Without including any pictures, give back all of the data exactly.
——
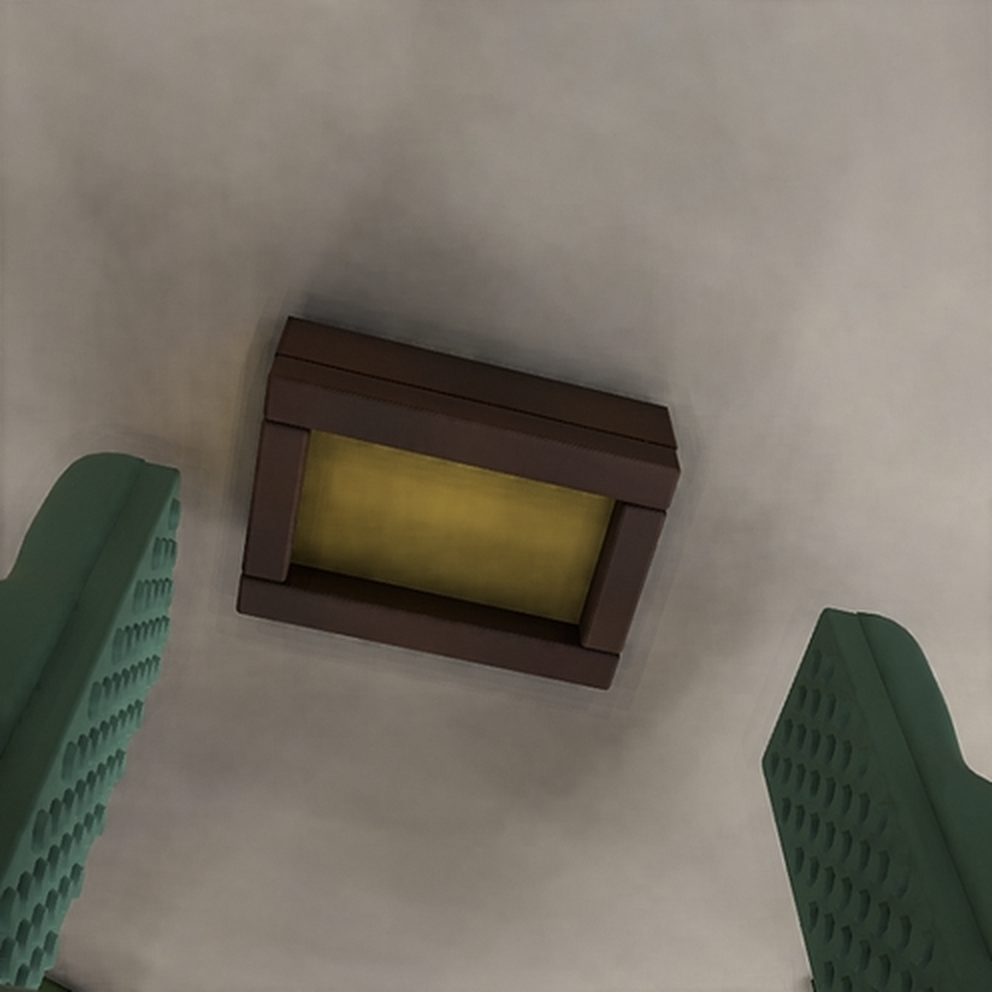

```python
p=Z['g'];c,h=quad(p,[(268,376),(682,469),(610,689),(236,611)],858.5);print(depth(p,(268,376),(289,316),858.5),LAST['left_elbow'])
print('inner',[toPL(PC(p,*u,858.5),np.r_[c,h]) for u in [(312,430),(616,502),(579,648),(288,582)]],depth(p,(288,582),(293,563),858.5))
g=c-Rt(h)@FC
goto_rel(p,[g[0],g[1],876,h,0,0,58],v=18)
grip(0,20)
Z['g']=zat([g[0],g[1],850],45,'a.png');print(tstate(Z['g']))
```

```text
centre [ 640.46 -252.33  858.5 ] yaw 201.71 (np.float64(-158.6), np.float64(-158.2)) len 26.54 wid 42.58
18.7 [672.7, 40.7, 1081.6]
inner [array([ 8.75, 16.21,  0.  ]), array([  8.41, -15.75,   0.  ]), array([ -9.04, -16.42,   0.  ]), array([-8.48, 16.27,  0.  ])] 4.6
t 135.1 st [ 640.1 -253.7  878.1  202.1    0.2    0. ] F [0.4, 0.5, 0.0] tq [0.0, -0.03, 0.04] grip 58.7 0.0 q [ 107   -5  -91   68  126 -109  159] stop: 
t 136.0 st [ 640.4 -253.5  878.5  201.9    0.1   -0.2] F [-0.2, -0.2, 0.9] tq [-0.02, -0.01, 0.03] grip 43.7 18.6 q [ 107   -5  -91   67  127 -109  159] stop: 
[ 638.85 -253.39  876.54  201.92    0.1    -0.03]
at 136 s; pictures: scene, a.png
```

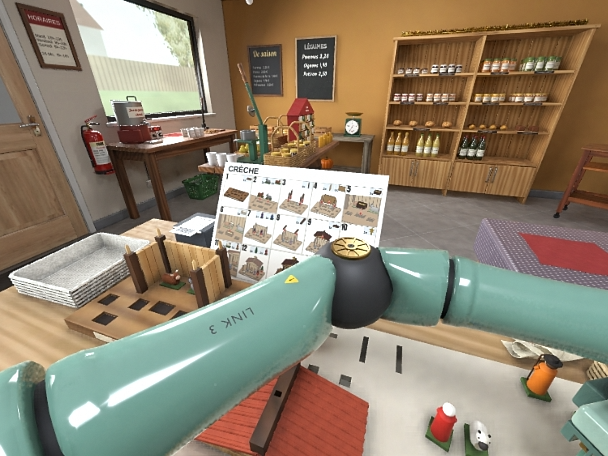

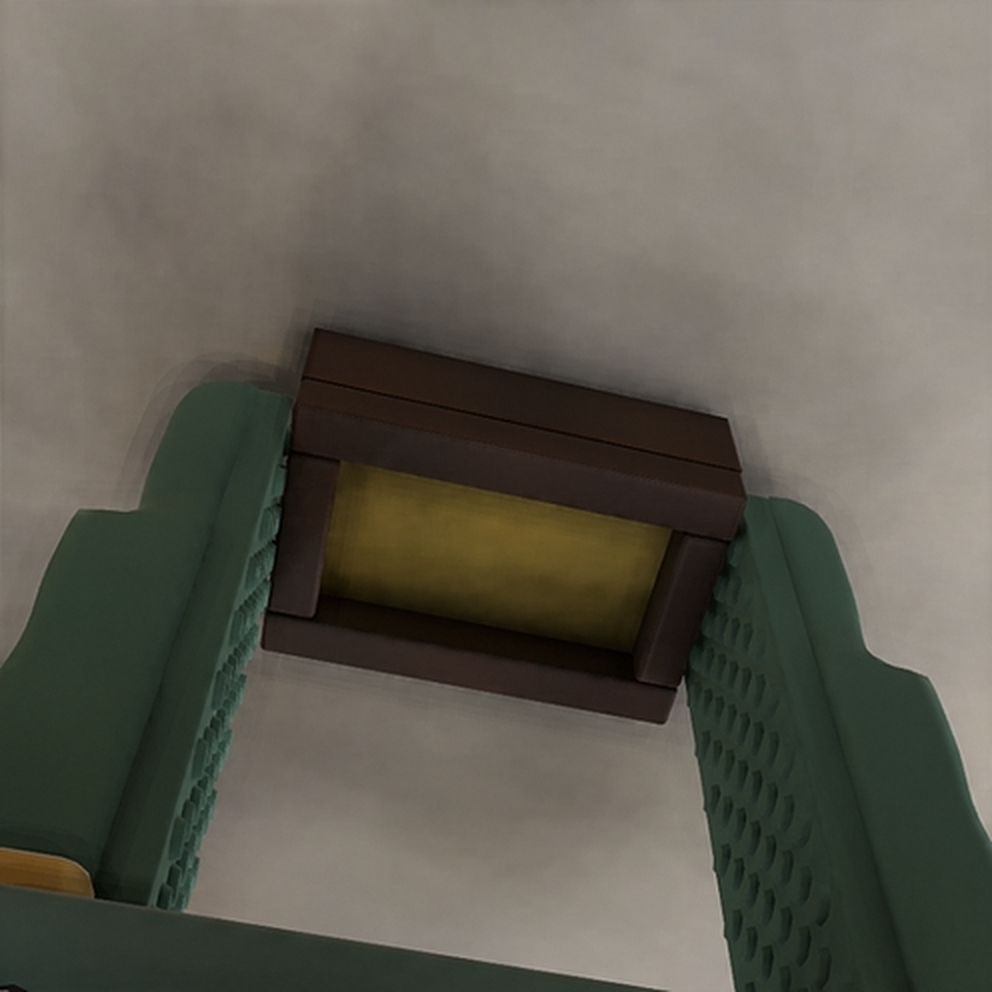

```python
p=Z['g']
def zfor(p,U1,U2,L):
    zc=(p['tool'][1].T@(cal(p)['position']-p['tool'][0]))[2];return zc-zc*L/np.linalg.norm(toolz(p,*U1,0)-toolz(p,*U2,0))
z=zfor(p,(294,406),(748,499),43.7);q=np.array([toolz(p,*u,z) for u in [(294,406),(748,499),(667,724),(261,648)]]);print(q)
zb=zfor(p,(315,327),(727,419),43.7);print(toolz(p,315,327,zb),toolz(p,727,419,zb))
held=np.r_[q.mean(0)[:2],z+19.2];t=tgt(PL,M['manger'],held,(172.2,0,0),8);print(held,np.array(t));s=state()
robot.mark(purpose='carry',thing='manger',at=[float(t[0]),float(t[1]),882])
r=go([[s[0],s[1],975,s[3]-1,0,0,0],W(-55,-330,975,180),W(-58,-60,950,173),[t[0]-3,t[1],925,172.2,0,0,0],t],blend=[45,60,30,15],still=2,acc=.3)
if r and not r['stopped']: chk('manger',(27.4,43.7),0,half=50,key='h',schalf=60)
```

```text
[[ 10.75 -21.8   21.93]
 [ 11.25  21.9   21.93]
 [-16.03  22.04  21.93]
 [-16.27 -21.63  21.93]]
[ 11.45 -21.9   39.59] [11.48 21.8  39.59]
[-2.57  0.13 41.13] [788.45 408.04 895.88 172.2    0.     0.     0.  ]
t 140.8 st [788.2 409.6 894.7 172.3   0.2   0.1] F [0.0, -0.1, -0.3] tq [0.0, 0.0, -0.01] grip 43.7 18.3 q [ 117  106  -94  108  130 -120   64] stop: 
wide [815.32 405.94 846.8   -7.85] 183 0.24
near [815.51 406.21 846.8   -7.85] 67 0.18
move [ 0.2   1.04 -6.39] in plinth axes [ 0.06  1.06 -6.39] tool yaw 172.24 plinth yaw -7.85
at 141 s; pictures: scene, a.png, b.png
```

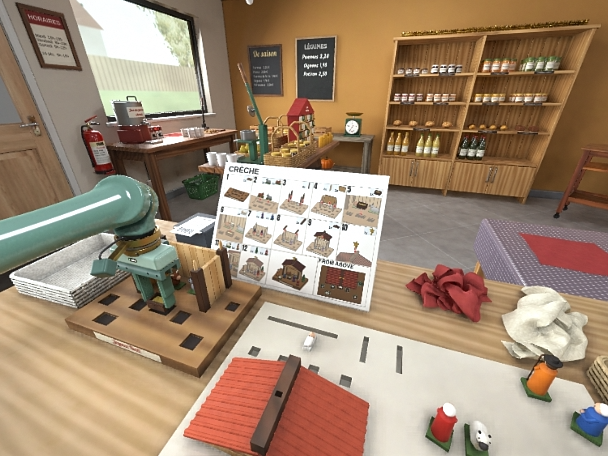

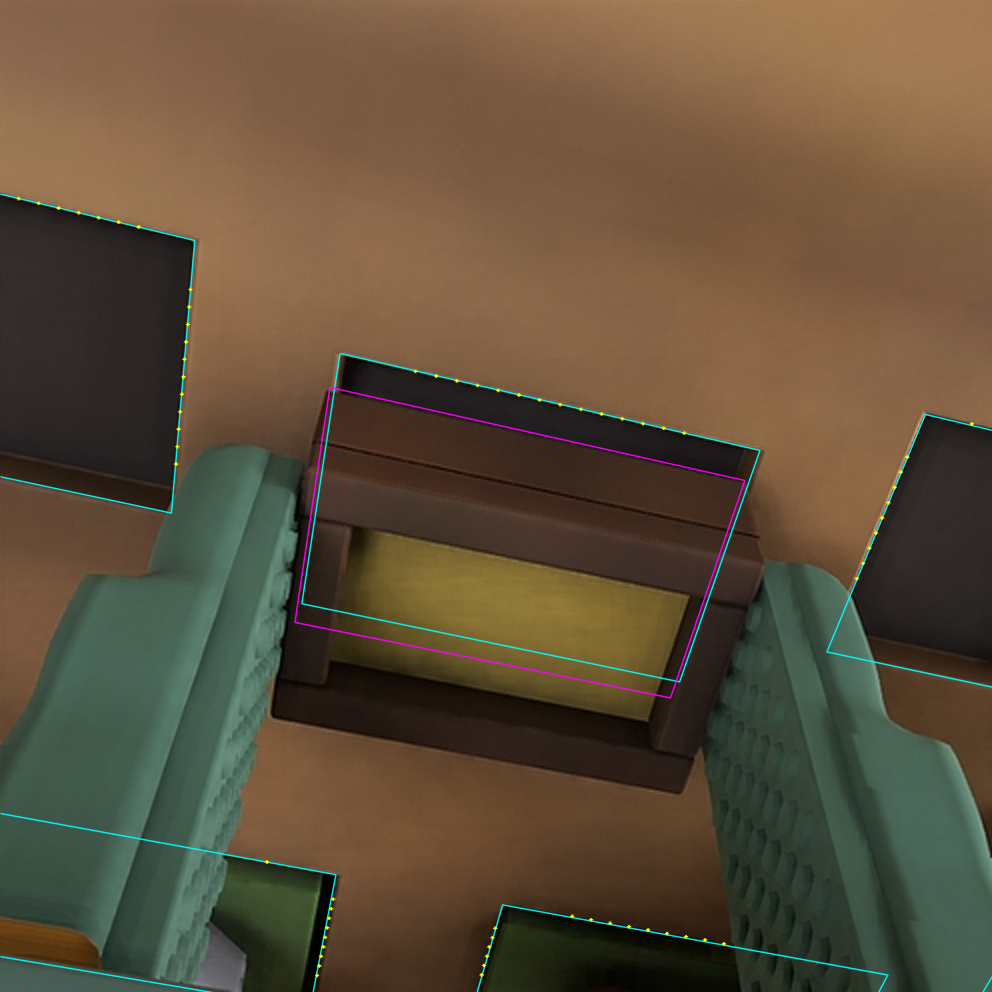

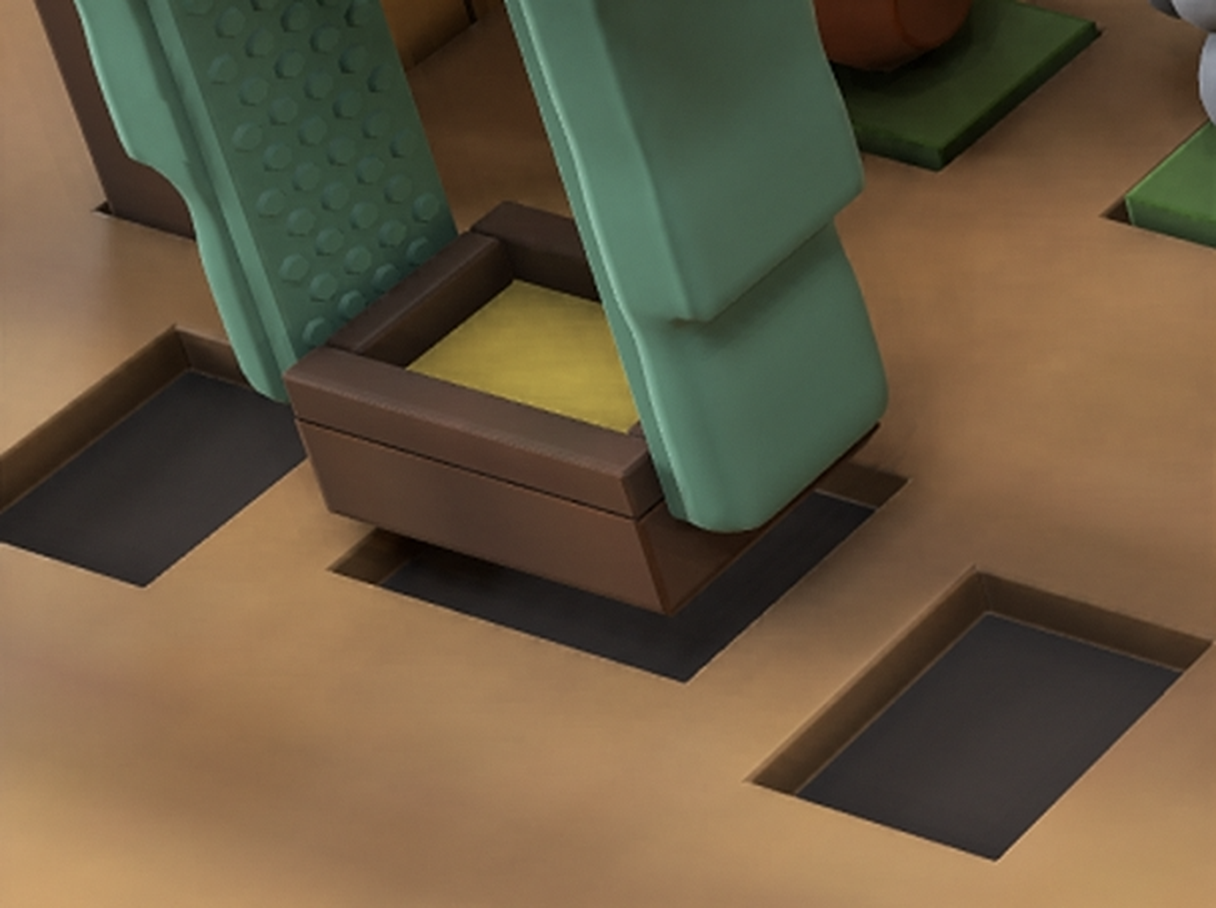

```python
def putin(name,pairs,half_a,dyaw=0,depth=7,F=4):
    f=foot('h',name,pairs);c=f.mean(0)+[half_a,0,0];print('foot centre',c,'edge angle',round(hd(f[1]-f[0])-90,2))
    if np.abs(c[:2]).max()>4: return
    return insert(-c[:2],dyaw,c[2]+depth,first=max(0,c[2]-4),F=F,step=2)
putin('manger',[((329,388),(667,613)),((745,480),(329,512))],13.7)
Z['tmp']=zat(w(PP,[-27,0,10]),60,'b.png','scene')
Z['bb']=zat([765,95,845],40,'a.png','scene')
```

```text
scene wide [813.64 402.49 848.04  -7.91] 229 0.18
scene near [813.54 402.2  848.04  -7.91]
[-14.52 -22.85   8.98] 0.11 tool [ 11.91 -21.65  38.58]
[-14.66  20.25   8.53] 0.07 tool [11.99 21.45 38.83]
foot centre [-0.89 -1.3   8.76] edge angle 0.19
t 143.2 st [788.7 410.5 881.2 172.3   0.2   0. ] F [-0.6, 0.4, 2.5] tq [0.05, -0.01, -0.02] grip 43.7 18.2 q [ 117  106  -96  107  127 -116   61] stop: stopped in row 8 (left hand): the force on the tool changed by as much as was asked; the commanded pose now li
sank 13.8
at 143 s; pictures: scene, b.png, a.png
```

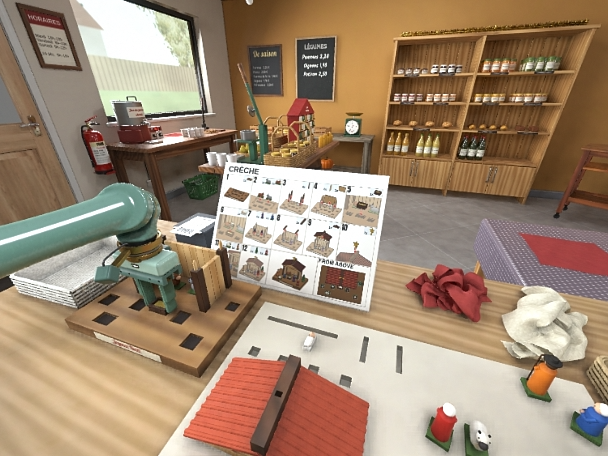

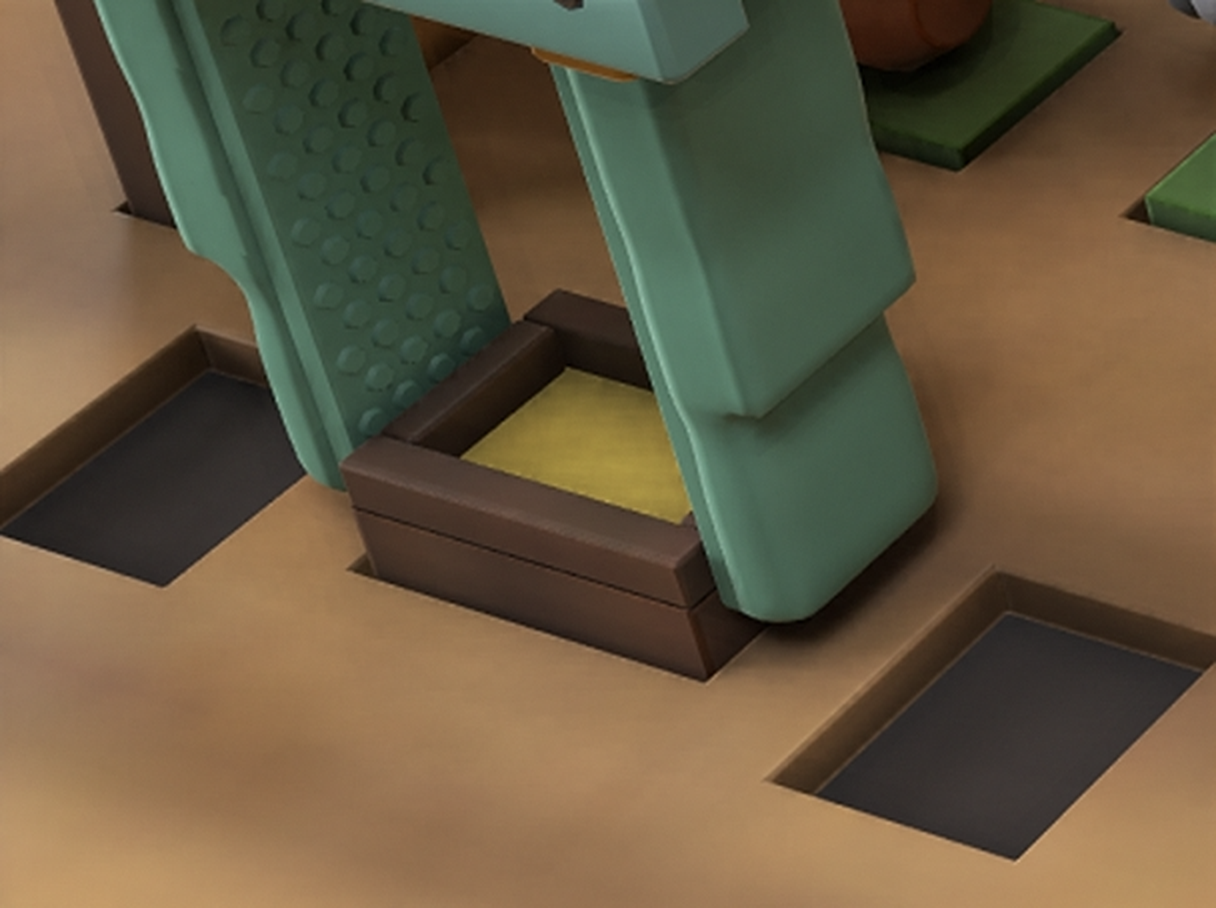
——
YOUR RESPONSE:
```python
p=Z['g'];c,h=quad(p,[(268,376),(682,469),(610,689),(236,611)],858.5);print(depth(p,(268,376),(289,316),858.5),LAST['left_elbow'])
print('inner',[toPL(PC(p,*u,858.5),np.r_[c,h]) for u in [(312,430),(616,502),(579,648),(288,582)]],depth(p,(288,582),(293,563),858.5))
g=c-Rt(h)@FC
goto_rel(p,[g[0],g[1],876,h,0,0,58],v=18)
grip(0,20)
Z['g']=zat([g[0],g[1],850],45,'a.png');print(tstate(Z['g']))
```

```text
centre [ 640.46 -252.33  858.5 ] yaw 201.71 (np.float64(-158.6), np.float64(-158.2)) len 26.54 wid 42.58
18.7 [672.7, 40.7, 1081.6]
inner [array([ 8.75, 16.21,  0.  ]), array([  8.41, -15.75,   0.  ]), array([ -9.04, -16.42,   0.  ]), array([-8.48, 16.27,  0.  ])] 4.6
t 135.1 st [ 640.1 -253.7  878.1  202.1    0.2    0. ] F [0.4, 0.5, 0.0] tq [0.0, -0.03, 0.04] grip 58.7 0.0 q [ 107   -5  -91   68  126 -109  159] stop: 
t 136.0 st [ 640.4 -253.5  878.5  201.9    0.1   -0.2] F [-0.2, -0.2, 0.9] tq [-0.02, -0.01, 0.03] grip 43.7 18.6 q [ 107   -5  -91   67  127 -109  159] stop: 
[ 638.85 -253.39  876.54  201.92    0.1    -0.03]
at 136 s; pictures: scene, a.png
```



```python
p=Z['g']
def zfor(p,U1,U2,L):
    zc=(p['tool'][1].T@(cal(p)['position']-p['tool'][0]))[2];return zc-zc*L/np.linalg.norm(toolz(p,*U1,0)-toolz(p,*U2,0))
z=zfor(p,(294,406),(748,499),43.7);q=np.array([toolz(p,*u,z) for u in [(294,406),(748,499),(667,724),(261,648)]]);print(q)
zb=zfor(p,(315,327),(727,419),43.7);print(toolz(p,315,327,zb),toolz(p,727,419,zb))
held=np.r_[q.mean(0)[:2],z+19.2];t=tgt(PL,M['manger'],held,(172.2,0,0),8);print(held,np.array(t));s=state()
robot.mark(purpose='carry',thing='manger',at=[float(t[0]),float(t[1]),882])
r=go([[s[0],s[1],975,s[3]-1,0,0,0],W(-55,-330,975,180),W(-58,-60,950,173),[t[0]-3,t[1],925,172.2,0,0,0],t],blend=[45,60,30,15],still=2,acc=.3)
if r and not r['stopped']: chk('manger',(27.4,43.7),0,half=50,key='h',schalf=60)
```

```text
[[ 10.75 -21.8   21.93]
 [ 11.25  21.9   21.93]
 [-16.03  22.04  21.93]
 [-16.27 -21.63  21.93]]
[ 11.45 -21.9   39.59] [11.48 21.8  39.59]
[-2.57  0.13 41.13] [788.45 408.04 895.88 172.2    0.     0.     0.  ]
t 140.8 st [788.2 409.6 894.7 172.3   0.2   0.1] F [0.0, -0.1, -0.3] tq [0.0, 0.0, -0.01] grip 43.7 18.3 q [ 117  106  -94  108  130 -120   64] stop: 
wide [815.32 405.94 846.8   -7.85] 183 0.24
near [815.51 406.21 846.8   -7.85] 67 0.18
move [ 0.2   1.04 -6.39] in plinth axes [ 0.06  1.06 -6.39] tool yaw 172.24 plinth yaw -7.85
at 141 s; pictures: scene, a.png, b.png
```




```python
def putin(name,pairs,half_a,dyaw=0,depth=7,F=4):
    f=foot('h',name,pairs);c=f.mean(0)+[half_a,0,0];print('foot centre',c,'edge angle',round(hd(f[1]-f[0])-90,2))
    if np.abs(c[:2]).max()>4: return
    return insert(-c[:2],dyaw,c[2]+depth,first=max(0,c[2]-4),F=F,step=2)
putin('manger',[((329,388),(667,613)),((745,480),(329,512))],13.7)
Z['tmp']=zat(w(PP,[-27,0,10]),60,'b.png','scene')
Z['bb']=zat([765,95,845],40,'a.png','scene')
```

```text
scene wide [813.64 402.49 848.04  -7.91] 229 0.18
scene near [813.54 402.2  848.04  -7.91]
[-14.52 -22.85   8.98] 0.11 tool [ 11.91 -21.65  38.58]
[-14.66  20.25   8.53] 0.07 tool [11.99 21.45 38.83]
foot centre [-0.89 -1.3   8.76] edge angle 0.19
t 143.2 st [788.7 410.5 881.2 172.3   0.2   0. ] F [-0.6, 0.4, 2.5] tq [0.05, -0.01, -0.02] grip 43.7 18.2 q [ 117  106  -96  107  127 -116   61] stop: stopped in row 8 (left hand): the force on the tool changed by as much as was asked; the commanded pose now li
sank 13.8
at 143 s; pictures: scene, b.png, a.png
```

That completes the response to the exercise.